I deal with these concerns in my medical practice, putting risk in perspective, soothing concerns, countering doomsday proclamations coming from our government via the media.

After all, courage and optimism are at the heart of American history; we own the resolve that won us two world wars and is on the verge of defeating this virus now. I call it the “95 percent group,” of which I am a confirmed member — 95 percent chance that I am immune after taking the vaccine, that I am no longer potentially putting others at risk by transmitting viral particles. This is the group that feels so protected by the proven immunity of this vaccine that we are not afraid to venture out. 

The science tells us so. This is why we defy the 5 percenters, including some public health officials who feel compelled to point out that there is still too much virus around to be absolutely sure about discarding our year-long constrictions and refusing to join the road to our renewed freedom. Their ultra-cautious reality not only ignores the tremendous financial, emotional and physical costs of restrictions — even among the fully vaccinated — but is also at odds with the clinical trials and the real-world data that, for example, led Israel to reopen with very few new COVID-19 cases, despite the world death rate reaching 3 million.
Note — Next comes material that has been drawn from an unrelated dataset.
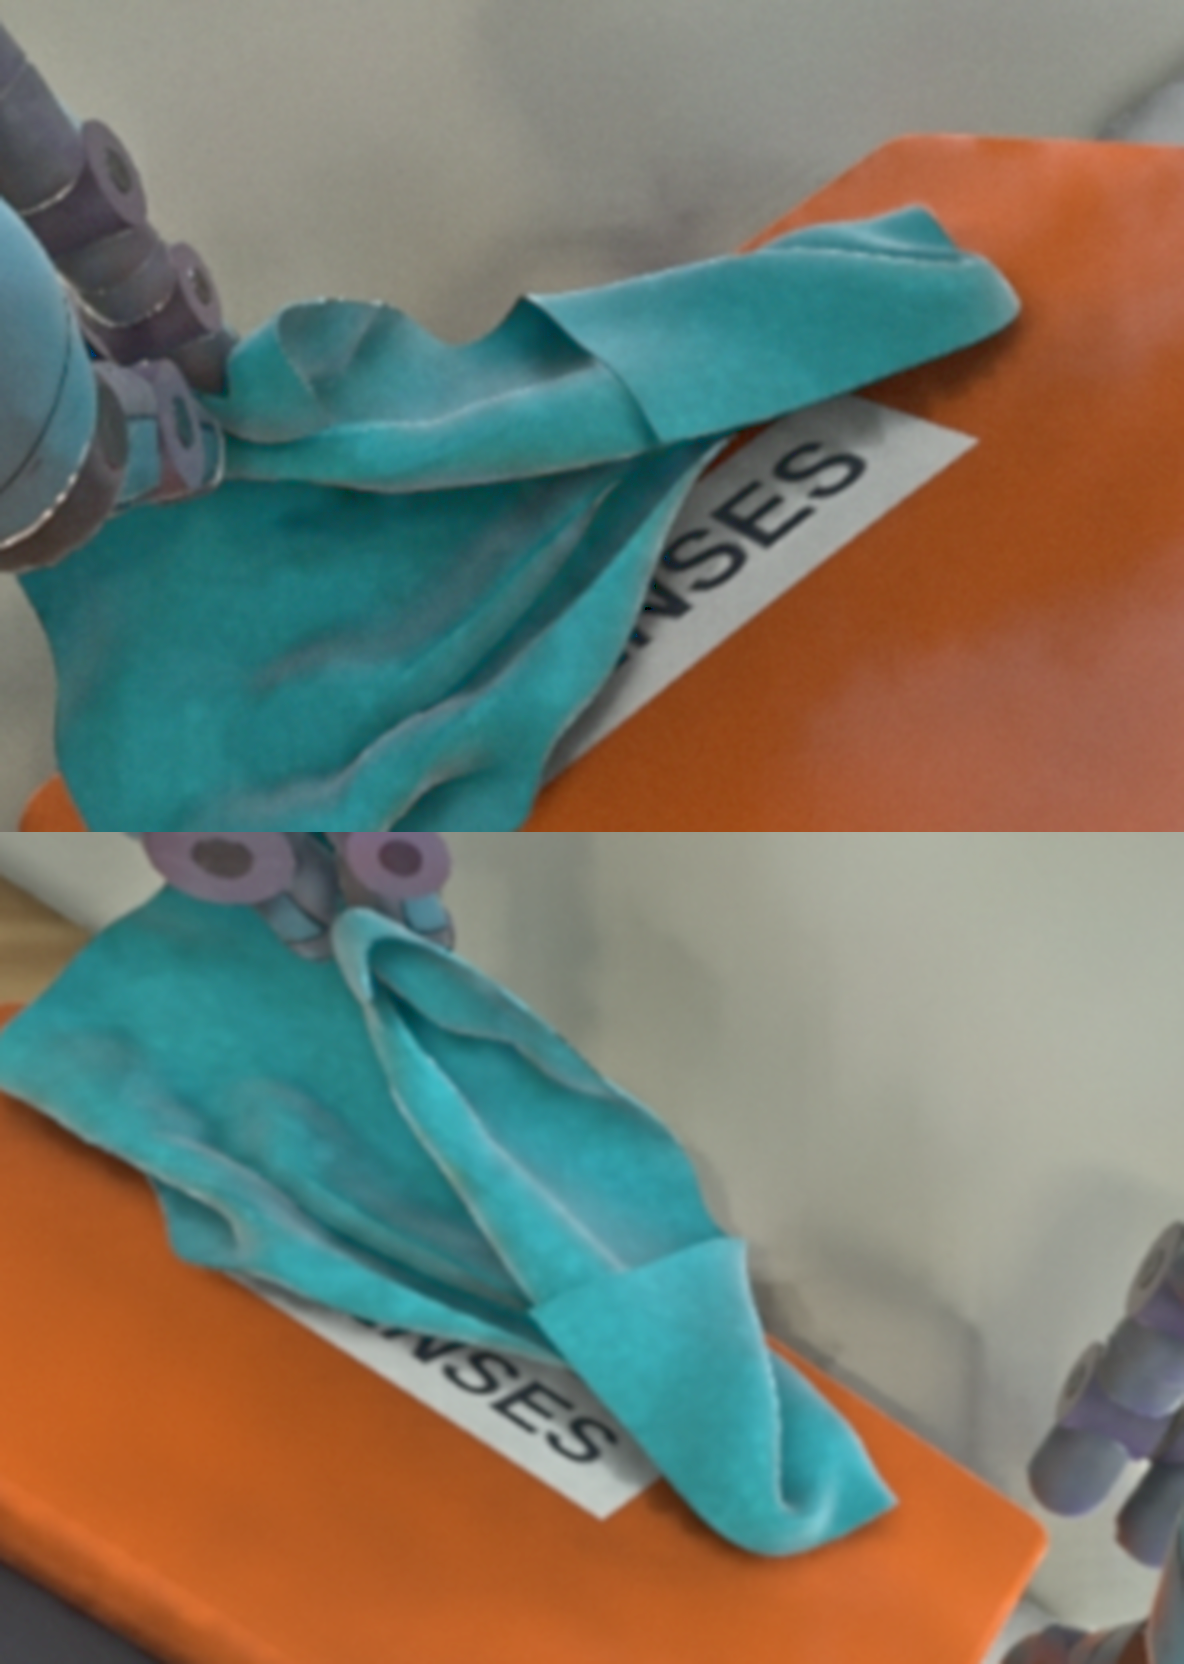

This is why I felt so comfortable and practically impervious hopping on a plane to travel to the new epicenter, Detroit, to visit my mother-in-law in the ICU this week. My wife and her mother shared tears for the first time in over a year, and my wife let her emotional guard down. While we wore personal protective equipment (PPE), we didn’t feel at risk. This deeply moving moment couldn’t be missed, and our vaccines brought us there. 

We went to a riverfront restaurant where we shared glasses of wine and a delicious meal that was served by a waiter who had been vaccinated too. We wore masks when we weren’t eating. Still, the restaurant was empty. Surely the multiple population studies from around the world over the course of the pandemic have shown us the value of well-fitted mask-wearing indoors when there is this easily transmissible, aerosolized virus around. 

But are the mask-deniers any worse than the mask-worshippers who wear them down around their chins while they crowd together? And is my risk in that restaurant of getting COVID-19 so low because of my mask, or was it in fact my vaccine? There is no science supporting wearing a mask outside or wearing it at all after having been vaccinated. 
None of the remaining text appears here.